O ministro Sergio Moro, ao renunciar, já era um fantoche, um serviçal da família mafiosa dos Bolsonaros. Sempre fez vista grossa ao apoio de Bolsonaro às milícias e seus crimes. Ele certamente sabia da máfia da indústria do crime apoiada pela família Bolsonaro: além da milícia digital, consta da agenda criminosa da família e amigos a importação de lixo tóxico, armas, cassinos, combustíveis, remédios etc. Moro saiu atirando e recebeu de volta a acusação de que concordaria com a demissão do seu Diretor Geral da Polícia Federal em troca de sua nomeação para o cargo de Ministro do Supremo Tribunal.

O governo Bolsonaro já interferiu e obstruiu o trabalho de muitas instituições como, por exemplo, o Ibama, o Icmbio, o Inpe, a Capes, a Coaf, Ancine, Universidades e muitas outras.

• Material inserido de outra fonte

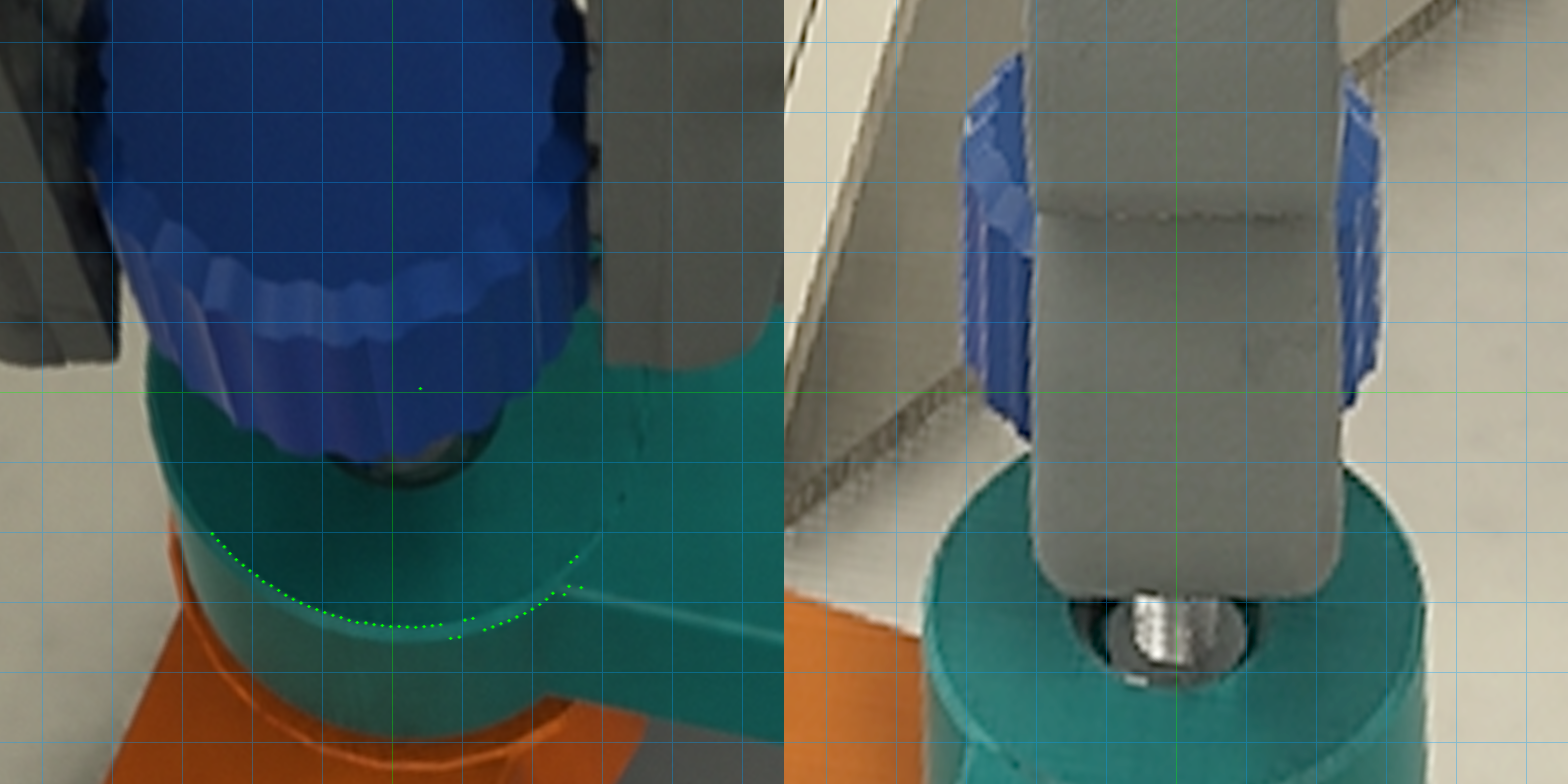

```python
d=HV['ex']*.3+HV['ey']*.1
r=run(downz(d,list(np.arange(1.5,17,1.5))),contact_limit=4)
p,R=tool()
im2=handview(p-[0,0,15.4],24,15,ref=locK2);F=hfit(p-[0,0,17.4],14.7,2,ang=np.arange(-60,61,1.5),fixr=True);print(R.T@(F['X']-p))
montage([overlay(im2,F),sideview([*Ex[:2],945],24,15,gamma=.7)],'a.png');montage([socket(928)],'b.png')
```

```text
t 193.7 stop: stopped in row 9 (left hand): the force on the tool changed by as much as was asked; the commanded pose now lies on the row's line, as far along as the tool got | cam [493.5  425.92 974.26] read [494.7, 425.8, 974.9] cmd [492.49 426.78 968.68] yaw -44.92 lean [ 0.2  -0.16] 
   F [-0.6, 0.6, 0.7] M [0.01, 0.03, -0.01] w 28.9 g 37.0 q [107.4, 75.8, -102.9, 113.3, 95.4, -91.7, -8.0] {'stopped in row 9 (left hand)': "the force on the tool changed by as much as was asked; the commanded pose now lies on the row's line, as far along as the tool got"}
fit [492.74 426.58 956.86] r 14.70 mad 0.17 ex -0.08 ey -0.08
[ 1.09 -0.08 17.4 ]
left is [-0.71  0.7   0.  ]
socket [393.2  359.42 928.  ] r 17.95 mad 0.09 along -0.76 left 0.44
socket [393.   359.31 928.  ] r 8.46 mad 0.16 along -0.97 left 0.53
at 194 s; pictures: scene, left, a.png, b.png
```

Com seu perfil autoritário, deve achar natural interferir e violar a autonomia da Polícia Federal, tendo em vista seu desespero em proteger seus filhos e amigos das acusações de crimes. Mas a demissão de Moro vai provavelmente mudar a correlação de forças. E isso ocorre num momento em que outro ministro de peso, o ministro Guedes, foi ignorado pelos militares que propuseram o chamado Plano Pró-Brasil.

Em plena crise da pandemia, o general Braga Netto lança o Plano Pró-Brasil propondo aumento significativo de investimentos, destravamento de obras paradas, geração de empregos “sem toque no teto”, “sem aumento de investimentos”. Ignorou Guedes, jogado para escanteio, e propõe investimentos públicos, investimentos diretos do Estado e, para manter as aparências, diz que não vai tocar no teto dos gastos públicos. A equipe econômica de Guedes não participou, obviamente, da elaboração desse Plano.

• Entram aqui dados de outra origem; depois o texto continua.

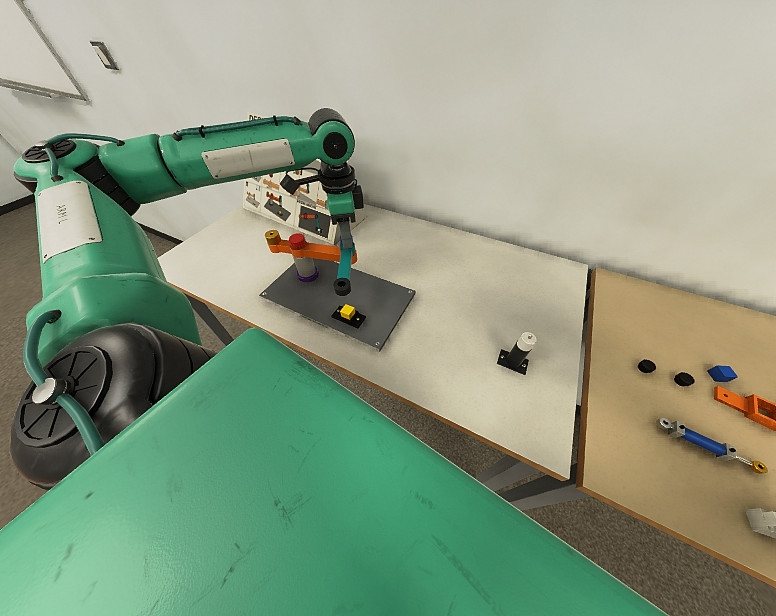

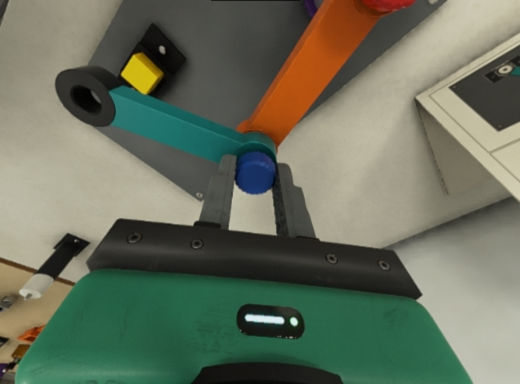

Além da demissão de Moro e do encolhimento de Guedes, a conjuntura política tende a se agravar, pois ficará cada vez mais sobredeterminada pela pandemia do coronavirus. O número de infectados e de mortos aumenta exponencialmente. A popularidade de Bolsonaro sofrerá forte abalo.

Esperemos que a oposição passe da guerra de posição para a guerra de movimento. Como disse Guimarães Rosa, “sapo não pula por boniteza, mas porém por precisão”. Chegou o momento de o sapo pular. Chegou a hora e a vez do impeachment. Navegar é preciso.